In this particular case sufficient evidence has been provided to show that the purpose of the imports of the Community producers from countries concerned in the proceeding was to stay on the market with as full a range of models as possible or even to protect market niches which would have disappeared without sales of the models in question. Account was also taken of the fact that the commercial decision to import CTVs from the countries concerned had been taken by the producers in question at least partly as a consequence of the proven injurious dumping and that the prices of these imports did not undercut already depressed prices on the Community market.
In addition one exporter argued that, due to the allegedly insufficient standing of the complainants, injury had been assessed on too narrow a basis. The standing of the complainants has been the subject of an in-depth examination by the Commission which was referred to, in detail, in the provisional Regulation. The exporter argued that other non-complaining Community producers should have been taken into account when assessing whether the complainants comprised a major proportion of the Community industry. This factor has indeed been taken into account in the said examination and the argument of the exporter in this regard is therefore rejected as being unfounded.
(7) In these circumstances, it is considered that the criteria referred to in the provisional Regulation for the purpose of applying Article 4 (5) of the Basic Regulation were applied appropriately and reasonably and consequently, the findings set out in recitals 19 to 23 of the provisional Regulation are confirmed. The standing of the complainants thus confirmed, the allegations made in respect of the scope of the injury investigation are therefore rejected.
E. ORIGIN
(8) The three Chinese exporters, specifically referred to in recitals 33 and 34 of the provisional Regulation, which disputed the Commission's origin findings as established in recitals 33 to 38 of the said Regulation, claimed that the origin had not been determined for the People's Republic of China in accordance with the relevant customs provisions in force and that the approach followed in the case of the People's Republic of China was inconsistent with that adopted in respect of the other exporting countries concerned.

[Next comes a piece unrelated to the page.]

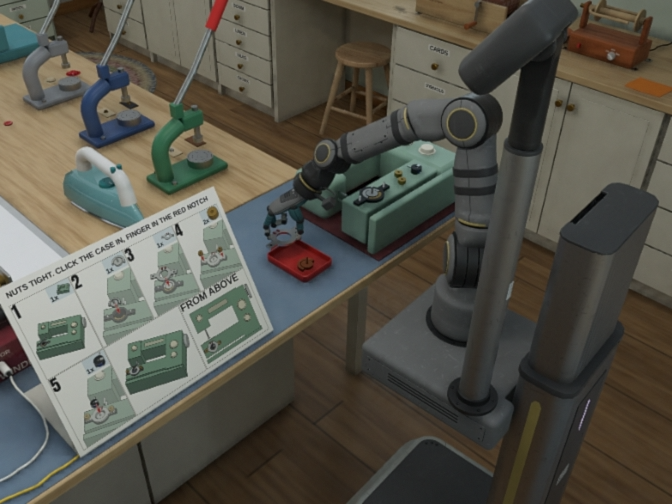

As already indicated in recitals 32 and 37 of the provisional Regulation, the investigation has been based, inter alia, on the working assumption that CTVs have the origin declared when imported into the Community.
The Chinese exporters who disputed the Commission's conclusions arising out of the origin examination had previously supplied importers in the Community with information that indicated that the CTVs imported into the Community during the investigation period had indeed originated in China.
The Commission continued to examine the issue of origin in relation to Chinese exports and took into account the arguments made by Chinese exporters following publication of the provisional Regulation. However no new evidence was forwarded by the Chinese exporters concerned which would lead the Commission to consider that a different conclusion would be appropriate for the definitive determination. It was decided that there were insufficient grounds to depart from the origin of these exports as declared to the Customs authorities of the Member States during the period of investigation.
(9) One Korean producer alleged that the approach taken by the Community with regard to the origin of CTVs in this proceeding would favour non-cooperating subsidiaries of Japanese companies located in Malaysia and Singapore, in that these subsidiaries might in the future declare their CTVs assembled in Malaysia and Singapore to be of Japanese origin and, in this way, avoid the residual duties established for those latter countries. This would be as a direct result of Japanese exporters being excluded from the proceeding on the grounds of insufficient imports into the Community of Japanese origin CTVs.
In this respect it has to be pointed out that the exporter concerned did not submit any evidence that the CTVs assembled in Malaysia and Singapore by subsidiaries of Japanese companies actually originated in Japan. A change in the origin determination is therefore not warranted. It should be recalled that only in those cases where data verified by the investigators at on-site verification visits conducted as part of a normal anti-dumping investigation proved that declarations were incorrect, was a departure made from the origin as declared by importers based on information received from their suppliers. With regard to the possibility that in the future these subsidiaries of Japanese companies located in Malaysia and Singapore will declare their CTVs exported to the Community to be of Japanese origin, the normal customs control against false declaration will take place. Should the declared Japanese origin turn out to be true and all other conditions for initiating an anti-dumping proceeding against CTVs of Japanese origin be fulfilled, a proceeding may be initiated.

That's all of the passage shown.